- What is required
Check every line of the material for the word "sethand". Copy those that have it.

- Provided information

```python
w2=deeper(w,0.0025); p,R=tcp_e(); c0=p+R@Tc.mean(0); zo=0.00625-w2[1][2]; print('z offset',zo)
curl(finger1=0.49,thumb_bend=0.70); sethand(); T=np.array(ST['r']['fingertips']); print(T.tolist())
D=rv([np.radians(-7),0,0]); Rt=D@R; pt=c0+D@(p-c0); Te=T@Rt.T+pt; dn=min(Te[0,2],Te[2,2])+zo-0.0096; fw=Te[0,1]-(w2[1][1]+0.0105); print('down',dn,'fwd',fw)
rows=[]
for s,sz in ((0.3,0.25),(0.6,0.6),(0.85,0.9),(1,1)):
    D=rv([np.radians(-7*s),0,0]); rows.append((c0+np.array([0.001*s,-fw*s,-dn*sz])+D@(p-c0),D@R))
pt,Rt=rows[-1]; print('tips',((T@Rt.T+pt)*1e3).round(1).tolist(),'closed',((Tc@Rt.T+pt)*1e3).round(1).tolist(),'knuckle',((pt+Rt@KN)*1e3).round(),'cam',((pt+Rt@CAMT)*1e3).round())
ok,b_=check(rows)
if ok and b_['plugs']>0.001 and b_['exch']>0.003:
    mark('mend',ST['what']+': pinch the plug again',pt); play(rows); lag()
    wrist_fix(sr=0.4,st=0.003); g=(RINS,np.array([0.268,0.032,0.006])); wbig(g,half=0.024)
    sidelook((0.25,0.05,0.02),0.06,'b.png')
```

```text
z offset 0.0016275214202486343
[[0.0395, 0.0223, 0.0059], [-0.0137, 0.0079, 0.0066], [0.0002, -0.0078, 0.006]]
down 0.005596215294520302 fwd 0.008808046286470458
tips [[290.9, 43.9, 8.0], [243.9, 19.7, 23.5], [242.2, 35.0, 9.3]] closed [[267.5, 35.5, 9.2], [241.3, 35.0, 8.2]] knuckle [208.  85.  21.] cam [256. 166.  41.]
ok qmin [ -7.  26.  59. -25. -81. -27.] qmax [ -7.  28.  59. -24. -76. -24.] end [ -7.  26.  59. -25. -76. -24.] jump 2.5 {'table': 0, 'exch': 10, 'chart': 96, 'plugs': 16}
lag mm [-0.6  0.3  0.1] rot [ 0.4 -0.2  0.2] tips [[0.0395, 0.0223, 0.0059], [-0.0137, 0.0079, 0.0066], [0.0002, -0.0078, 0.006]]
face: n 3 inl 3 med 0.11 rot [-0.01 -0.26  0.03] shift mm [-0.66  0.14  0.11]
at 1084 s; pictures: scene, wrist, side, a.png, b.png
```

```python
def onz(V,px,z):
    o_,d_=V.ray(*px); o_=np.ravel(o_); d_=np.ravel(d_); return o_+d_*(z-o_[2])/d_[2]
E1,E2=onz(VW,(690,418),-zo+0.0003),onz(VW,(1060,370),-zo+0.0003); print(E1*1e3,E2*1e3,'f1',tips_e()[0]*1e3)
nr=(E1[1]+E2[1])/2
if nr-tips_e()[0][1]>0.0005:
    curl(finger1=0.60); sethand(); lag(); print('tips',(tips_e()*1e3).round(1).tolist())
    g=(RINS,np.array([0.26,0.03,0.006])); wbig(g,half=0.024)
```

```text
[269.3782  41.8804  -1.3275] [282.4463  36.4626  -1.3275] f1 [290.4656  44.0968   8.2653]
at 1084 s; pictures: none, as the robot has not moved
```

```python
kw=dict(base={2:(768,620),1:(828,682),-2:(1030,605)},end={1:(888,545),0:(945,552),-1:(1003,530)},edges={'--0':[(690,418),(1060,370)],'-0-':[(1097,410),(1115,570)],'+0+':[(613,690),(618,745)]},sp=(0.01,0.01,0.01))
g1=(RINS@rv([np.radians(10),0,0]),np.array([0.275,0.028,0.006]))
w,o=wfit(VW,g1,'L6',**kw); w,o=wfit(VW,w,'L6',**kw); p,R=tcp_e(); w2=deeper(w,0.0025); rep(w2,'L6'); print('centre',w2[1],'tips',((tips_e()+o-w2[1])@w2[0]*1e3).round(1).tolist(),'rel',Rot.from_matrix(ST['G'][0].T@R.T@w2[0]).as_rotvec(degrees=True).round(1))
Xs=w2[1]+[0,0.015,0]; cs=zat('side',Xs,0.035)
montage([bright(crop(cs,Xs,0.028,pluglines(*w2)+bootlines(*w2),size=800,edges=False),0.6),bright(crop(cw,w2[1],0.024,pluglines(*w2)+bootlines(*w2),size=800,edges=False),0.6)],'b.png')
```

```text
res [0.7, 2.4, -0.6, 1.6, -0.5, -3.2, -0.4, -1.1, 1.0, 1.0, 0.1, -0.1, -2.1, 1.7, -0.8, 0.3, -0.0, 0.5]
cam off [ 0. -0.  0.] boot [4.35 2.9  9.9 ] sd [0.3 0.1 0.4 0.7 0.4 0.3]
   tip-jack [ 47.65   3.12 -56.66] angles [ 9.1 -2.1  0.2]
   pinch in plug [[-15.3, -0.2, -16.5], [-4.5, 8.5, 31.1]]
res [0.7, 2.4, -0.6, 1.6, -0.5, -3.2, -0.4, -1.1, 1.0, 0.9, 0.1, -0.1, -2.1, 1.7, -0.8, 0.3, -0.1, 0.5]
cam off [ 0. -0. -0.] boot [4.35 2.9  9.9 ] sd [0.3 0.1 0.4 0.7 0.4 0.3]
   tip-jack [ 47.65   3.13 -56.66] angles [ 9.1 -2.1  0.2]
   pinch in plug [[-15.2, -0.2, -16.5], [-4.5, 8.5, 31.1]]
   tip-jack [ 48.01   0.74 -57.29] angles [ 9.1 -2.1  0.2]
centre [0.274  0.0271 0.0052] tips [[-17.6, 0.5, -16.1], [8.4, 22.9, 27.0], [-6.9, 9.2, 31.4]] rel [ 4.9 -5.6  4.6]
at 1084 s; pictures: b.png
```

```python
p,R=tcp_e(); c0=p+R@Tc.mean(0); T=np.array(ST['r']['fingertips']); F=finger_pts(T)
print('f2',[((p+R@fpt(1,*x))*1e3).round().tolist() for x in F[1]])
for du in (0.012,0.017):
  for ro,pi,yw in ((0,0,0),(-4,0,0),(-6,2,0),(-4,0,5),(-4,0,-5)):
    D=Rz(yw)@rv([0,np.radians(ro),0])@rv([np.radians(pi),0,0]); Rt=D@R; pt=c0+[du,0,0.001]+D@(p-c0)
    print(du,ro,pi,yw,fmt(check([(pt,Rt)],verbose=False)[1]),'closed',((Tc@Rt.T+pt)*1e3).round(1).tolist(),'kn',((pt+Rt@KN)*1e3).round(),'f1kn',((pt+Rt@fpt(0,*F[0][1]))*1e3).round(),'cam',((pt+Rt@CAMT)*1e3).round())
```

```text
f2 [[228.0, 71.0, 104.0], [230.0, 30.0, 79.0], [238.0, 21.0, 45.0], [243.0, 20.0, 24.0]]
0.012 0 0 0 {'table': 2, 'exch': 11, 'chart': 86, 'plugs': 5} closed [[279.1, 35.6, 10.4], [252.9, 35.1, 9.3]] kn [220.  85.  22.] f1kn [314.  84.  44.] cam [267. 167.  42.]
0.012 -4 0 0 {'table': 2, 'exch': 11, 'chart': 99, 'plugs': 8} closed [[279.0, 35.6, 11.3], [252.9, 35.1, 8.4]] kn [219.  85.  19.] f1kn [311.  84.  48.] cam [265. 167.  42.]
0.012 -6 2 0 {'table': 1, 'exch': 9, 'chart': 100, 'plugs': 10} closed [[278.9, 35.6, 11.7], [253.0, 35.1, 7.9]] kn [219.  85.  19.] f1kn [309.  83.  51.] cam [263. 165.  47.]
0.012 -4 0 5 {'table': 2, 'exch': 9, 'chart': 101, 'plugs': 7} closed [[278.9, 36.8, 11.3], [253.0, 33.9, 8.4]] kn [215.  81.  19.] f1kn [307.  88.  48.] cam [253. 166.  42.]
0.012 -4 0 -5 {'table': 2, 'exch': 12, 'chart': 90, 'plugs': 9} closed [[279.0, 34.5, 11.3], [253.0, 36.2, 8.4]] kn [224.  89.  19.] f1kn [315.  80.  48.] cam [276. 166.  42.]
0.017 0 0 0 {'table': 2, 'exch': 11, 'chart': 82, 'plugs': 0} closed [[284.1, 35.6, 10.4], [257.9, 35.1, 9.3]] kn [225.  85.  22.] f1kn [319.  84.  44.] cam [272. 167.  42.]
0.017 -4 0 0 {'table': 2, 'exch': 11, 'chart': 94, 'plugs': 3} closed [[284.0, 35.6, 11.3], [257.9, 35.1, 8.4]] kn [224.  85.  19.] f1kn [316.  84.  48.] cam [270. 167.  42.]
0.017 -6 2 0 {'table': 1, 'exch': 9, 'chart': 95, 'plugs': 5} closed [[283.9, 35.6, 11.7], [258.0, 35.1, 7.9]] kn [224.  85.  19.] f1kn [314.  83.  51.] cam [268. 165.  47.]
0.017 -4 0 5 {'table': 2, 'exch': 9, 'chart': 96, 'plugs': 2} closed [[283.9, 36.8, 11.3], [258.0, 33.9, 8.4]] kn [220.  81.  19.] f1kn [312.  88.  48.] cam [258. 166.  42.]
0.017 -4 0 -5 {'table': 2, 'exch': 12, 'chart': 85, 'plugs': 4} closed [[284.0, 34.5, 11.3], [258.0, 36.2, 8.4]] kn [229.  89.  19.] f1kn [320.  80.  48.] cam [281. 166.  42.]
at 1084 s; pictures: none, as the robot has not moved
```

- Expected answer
curl(finger1=0.49,thumb_bend=0.70); sethand(); T=np.array(ST['r']['fingertips']); print(T.tolist())
    curl(finger1=0.60); sethand(); lag(); print('tips',(tips_e()*1e3).round(1).tolist())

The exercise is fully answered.